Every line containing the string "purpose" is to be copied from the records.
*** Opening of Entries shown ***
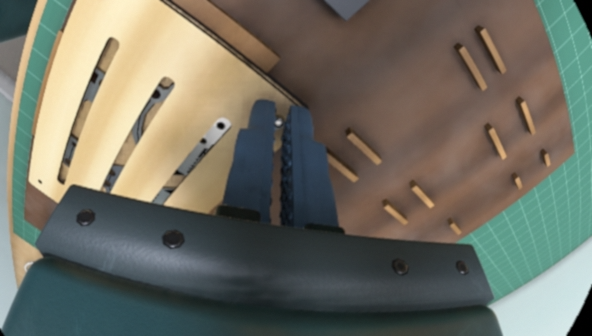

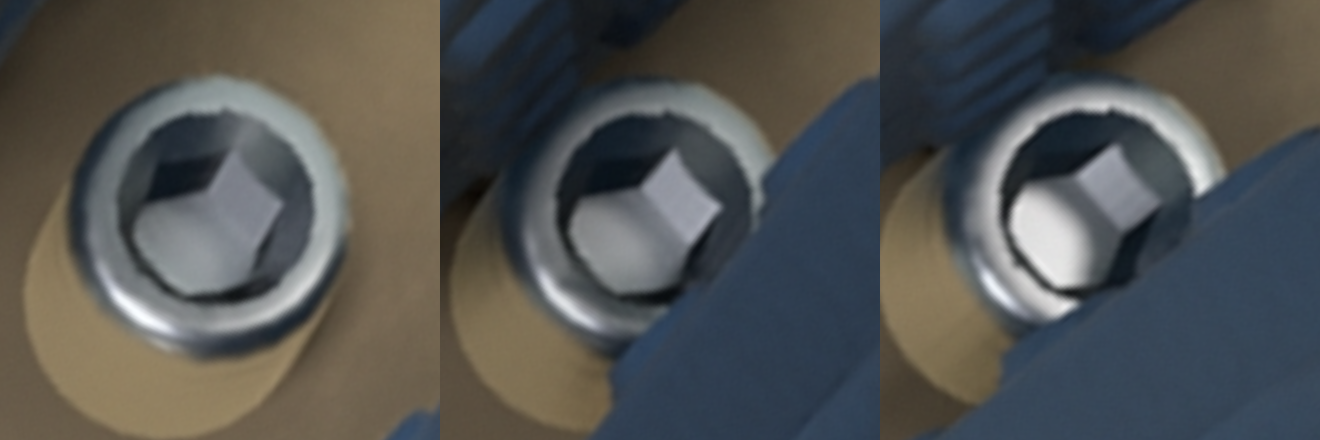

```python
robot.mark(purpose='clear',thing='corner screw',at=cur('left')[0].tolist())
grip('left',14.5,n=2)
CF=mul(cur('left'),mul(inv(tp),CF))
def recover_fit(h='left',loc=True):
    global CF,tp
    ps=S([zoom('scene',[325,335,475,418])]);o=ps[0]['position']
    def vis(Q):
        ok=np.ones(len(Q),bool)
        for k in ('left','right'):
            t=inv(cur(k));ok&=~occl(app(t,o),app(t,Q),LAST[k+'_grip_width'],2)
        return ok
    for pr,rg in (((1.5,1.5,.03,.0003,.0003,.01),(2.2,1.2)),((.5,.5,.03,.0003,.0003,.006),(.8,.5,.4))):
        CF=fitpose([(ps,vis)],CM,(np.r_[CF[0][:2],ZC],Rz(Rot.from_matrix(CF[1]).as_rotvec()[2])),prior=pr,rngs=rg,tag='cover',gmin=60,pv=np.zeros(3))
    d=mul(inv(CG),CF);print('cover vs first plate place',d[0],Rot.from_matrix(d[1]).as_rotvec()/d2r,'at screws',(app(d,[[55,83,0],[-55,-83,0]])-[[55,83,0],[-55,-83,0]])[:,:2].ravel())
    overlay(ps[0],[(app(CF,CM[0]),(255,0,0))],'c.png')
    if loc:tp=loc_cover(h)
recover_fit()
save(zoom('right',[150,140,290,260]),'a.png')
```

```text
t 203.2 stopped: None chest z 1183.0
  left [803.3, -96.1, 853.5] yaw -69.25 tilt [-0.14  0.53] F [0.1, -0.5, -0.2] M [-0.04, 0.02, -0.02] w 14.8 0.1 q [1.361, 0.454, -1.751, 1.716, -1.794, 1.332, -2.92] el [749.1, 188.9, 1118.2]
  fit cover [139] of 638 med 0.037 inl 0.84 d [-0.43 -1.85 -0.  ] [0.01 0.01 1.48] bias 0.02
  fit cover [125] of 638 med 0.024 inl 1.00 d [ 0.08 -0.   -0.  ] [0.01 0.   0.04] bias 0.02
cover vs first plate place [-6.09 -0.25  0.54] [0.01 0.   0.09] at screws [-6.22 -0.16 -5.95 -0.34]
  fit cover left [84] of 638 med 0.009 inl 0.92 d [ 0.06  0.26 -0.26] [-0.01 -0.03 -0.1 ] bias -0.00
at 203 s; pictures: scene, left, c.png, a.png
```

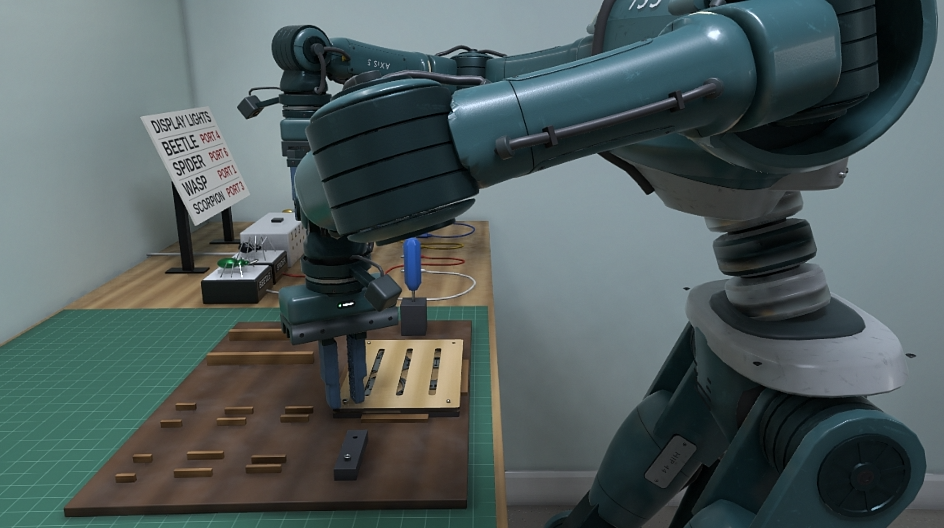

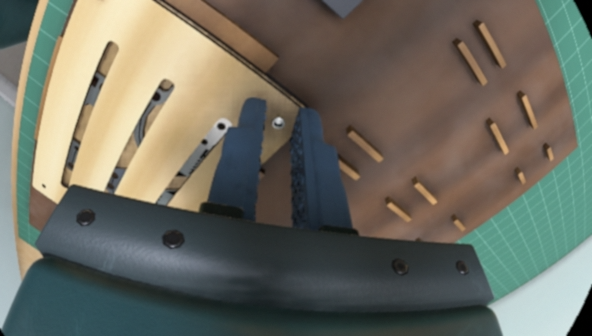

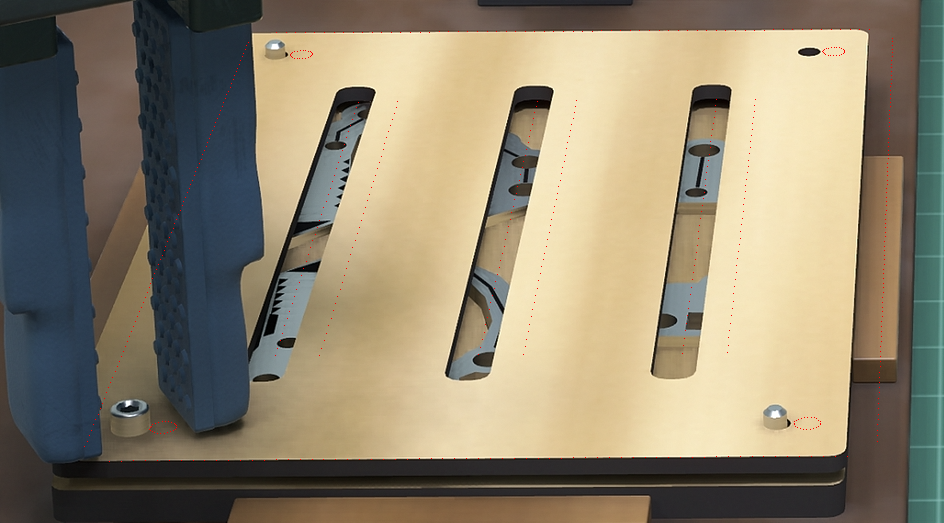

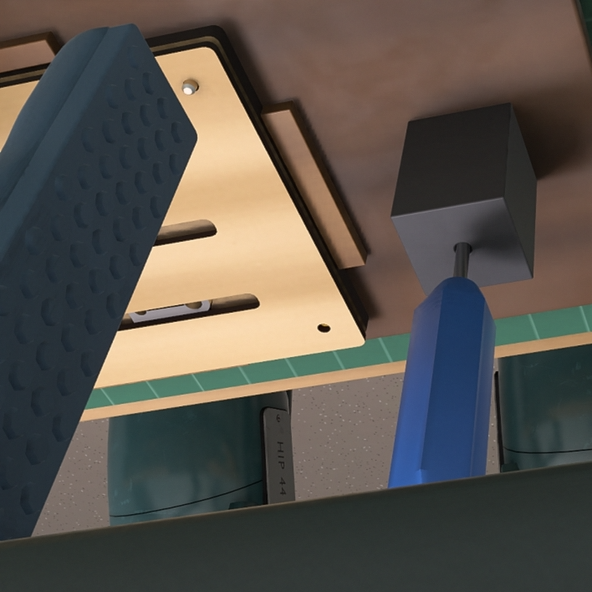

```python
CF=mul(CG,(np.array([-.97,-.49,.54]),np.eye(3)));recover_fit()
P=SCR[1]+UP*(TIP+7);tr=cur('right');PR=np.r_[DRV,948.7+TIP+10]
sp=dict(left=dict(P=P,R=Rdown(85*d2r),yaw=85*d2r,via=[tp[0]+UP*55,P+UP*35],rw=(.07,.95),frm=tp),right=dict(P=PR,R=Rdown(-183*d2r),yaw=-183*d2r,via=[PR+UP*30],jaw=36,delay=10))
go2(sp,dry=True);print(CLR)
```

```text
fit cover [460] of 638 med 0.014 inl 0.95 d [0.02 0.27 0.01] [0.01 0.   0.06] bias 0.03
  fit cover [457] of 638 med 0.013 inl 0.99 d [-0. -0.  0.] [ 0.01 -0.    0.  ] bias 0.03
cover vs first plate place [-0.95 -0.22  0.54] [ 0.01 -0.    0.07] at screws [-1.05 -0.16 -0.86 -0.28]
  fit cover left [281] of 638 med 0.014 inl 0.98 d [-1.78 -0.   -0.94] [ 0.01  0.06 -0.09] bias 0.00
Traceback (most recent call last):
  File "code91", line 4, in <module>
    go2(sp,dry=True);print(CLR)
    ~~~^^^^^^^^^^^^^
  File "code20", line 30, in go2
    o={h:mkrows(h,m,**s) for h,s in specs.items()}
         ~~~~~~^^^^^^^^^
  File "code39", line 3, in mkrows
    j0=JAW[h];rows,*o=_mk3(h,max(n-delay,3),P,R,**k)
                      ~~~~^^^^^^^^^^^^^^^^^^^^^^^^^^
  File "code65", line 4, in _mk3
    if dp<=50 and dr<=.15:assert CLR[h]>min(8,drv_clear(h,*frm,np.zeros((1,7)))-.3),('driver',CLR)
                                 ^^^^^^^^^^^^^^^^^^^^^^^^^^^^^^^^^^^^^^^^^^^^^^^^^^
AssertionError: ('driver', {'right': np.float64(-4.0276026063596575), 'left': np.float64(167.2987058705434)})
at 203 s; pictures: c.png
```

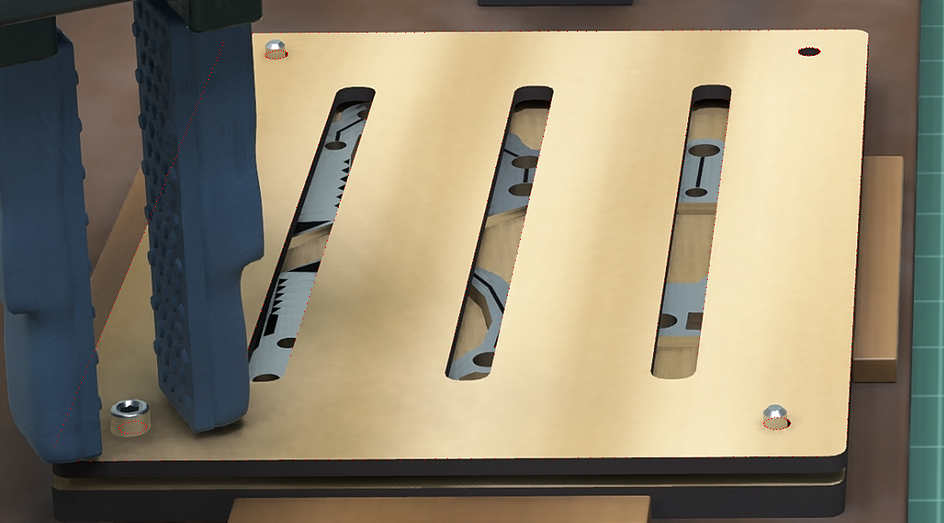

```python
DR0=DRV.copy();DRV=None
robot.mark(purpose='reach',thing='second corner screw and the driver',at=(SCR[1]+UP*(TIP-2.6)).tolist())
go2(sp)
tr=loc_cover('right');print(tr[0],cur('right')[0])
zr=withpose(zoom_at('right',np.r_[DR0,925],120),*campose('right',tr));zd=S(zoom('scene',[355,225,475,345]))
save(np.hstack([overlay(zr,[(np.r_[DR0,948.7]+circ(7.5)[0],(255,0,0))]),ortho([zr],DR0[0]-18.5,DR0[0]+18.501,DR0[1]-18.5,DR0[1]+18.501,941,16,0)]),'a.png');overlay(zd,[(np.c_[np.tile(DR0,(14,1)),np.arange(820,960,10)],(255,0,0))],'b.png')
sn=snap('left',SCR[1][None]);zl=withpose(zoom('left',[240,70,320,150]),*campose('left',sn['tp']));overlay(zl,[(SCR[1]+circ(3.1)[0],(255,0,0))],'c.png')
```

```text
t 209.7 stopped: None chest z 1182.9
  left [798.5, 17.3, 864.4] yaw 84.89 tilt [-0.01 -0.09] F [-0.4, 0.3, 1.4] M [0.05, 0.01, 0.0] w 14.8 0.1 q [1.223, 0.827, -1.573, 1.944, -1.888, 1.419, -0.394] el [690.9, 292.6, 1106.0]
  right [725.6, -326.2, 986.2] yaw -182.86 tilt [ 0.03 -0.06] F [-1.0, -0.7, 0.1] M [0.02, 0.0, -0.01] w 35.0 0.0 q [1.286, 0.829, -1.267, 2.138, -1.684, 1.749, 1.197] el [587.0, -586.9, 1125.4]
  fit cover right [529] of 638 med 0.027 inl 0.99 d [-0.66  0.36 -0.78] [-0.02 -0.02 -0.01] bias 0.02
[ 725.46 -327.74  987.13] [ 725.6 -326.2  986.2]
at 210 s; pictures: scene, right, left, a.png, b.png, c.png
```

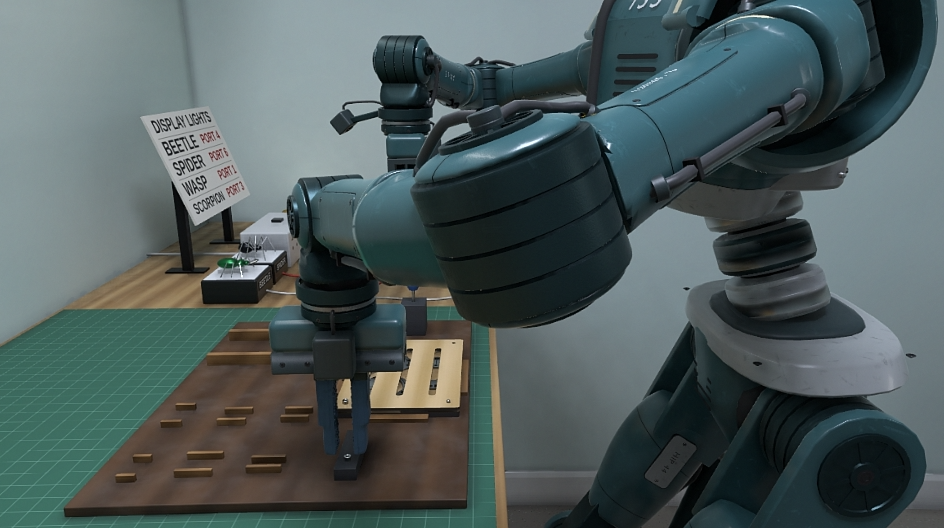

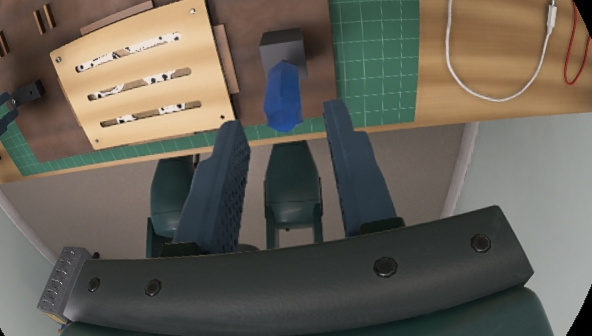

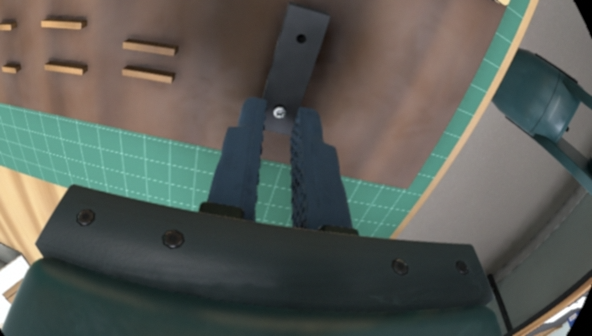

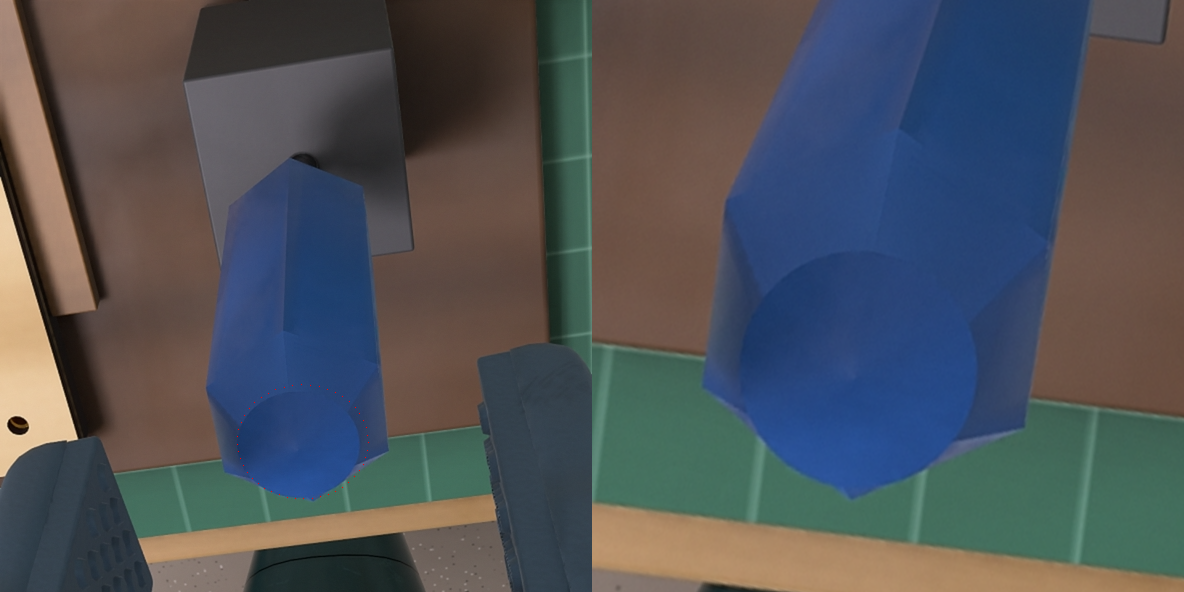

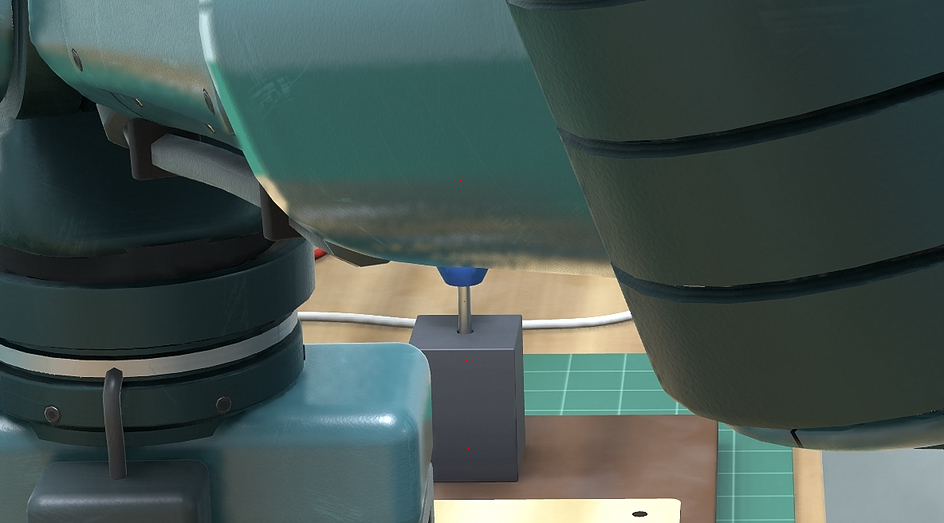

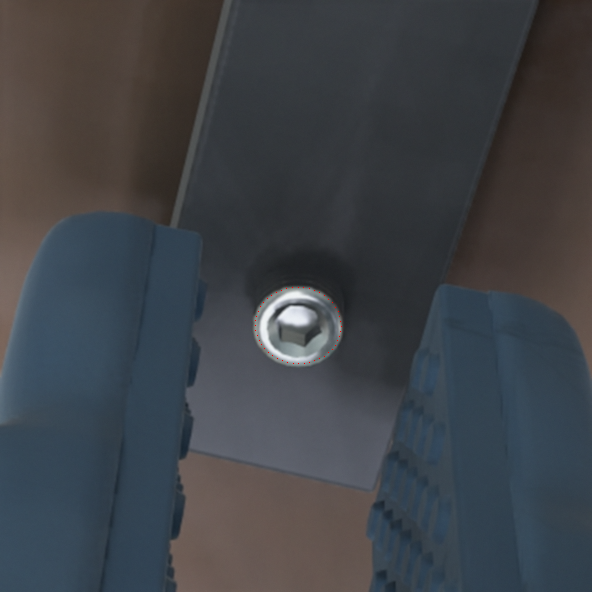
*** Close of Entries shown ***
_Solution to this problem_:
robot.mark(purpose='clear',thing='corner screw',at=cur('left')[0].tolist())
robot.mark(purpose='reach',thing='second corner screw and the driver',at=(SCR[1]+UP*(TIP-2.6)).tolist())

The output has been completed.